Agradezcamos al papa Francisco su acompañamiento espiritual en medio de la crisis sanitaria y releamos la esencia de su enseñanza pastoral durante estas largas y dramáticas semanas.

 

En la fiesta de la Divina Misericordia, el pasado 19 de abril, el Santo Padre celebró la misa cerca del Palazzo della Rovere, en la iglesia del Espíritu Santo en Sassia, donde los miembros del Gran Magisterio de la Orden rezan regularmente y donde el nuevo Gran Maestre celebró su primera misa pública después de tomar posesión de su cargo este año. En este santuario romano de la Misericordia, el papa Francisco evocó del peligro relacionado con el fin de la pandemia. «El riesgo es que nos golpee un virus todavía peor, el del egoísmo indiferente», dijo, haciendo un llamamiento a una oleada de solidaridad. «Esta pandemia nos recuerda que no hay diferencias ni fronteras entre los que sufren: todos somos frágiles, iguales y valiosos. Que lo que está pasando nos sacuda por dentro. Es tiempo de eliminar las desigualdades, de reparar la injusticia que mina de raíz la salud de toda la humanidad», insistió fuertemente cuando se empezó a vislumbrar el desconfinamiento progresivo.

Durante estas dramáticas semanas, Francisco no ha dejado de sostener nuestra fe y esperanza. Nunca olvidaremos esos conmovedores momentos del viernes 27 de marzo, al atardecer, cuando presentó el Santísimo Sacramento a distancia para bendecirnos frente a una plaza de San Pedro vacía, bañada por la lluvia y la oscuridad, mientras el sonido de las campanas de la basílica se mezclaba con el de las sirenas de las ambulancias... Frente a las pantallas de televisión, el santo y fiel pueblo de Dios, «confinado» a causa de la pandemia, se reunió en comunión con él, en completo silencio, para implorar valor y fuerza interior.
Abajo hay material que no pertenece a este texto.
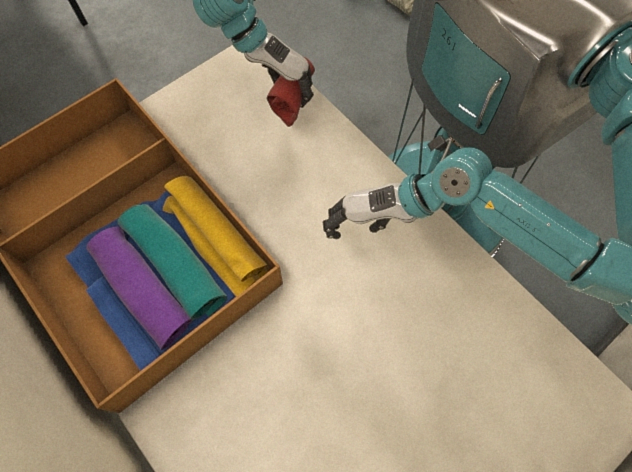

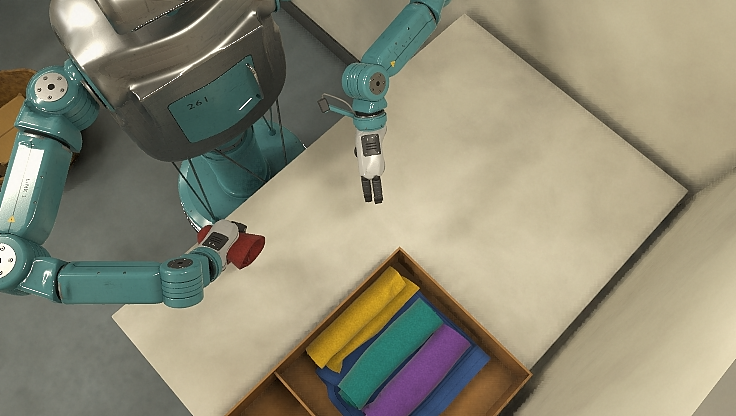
El milagro de esta extraordinaria oración fue, en primer lugar, comprender que no estábamos solos en el camino. En lugar de mirar al Vicario de Cristo en el balcón de San Pedro, como durante las habituales bendiciones Urbi et Orbi, todos teníamos la mirada fija en la Eucaristía, llevada por el Papa en una gran custodia en el umbral de la Basílica.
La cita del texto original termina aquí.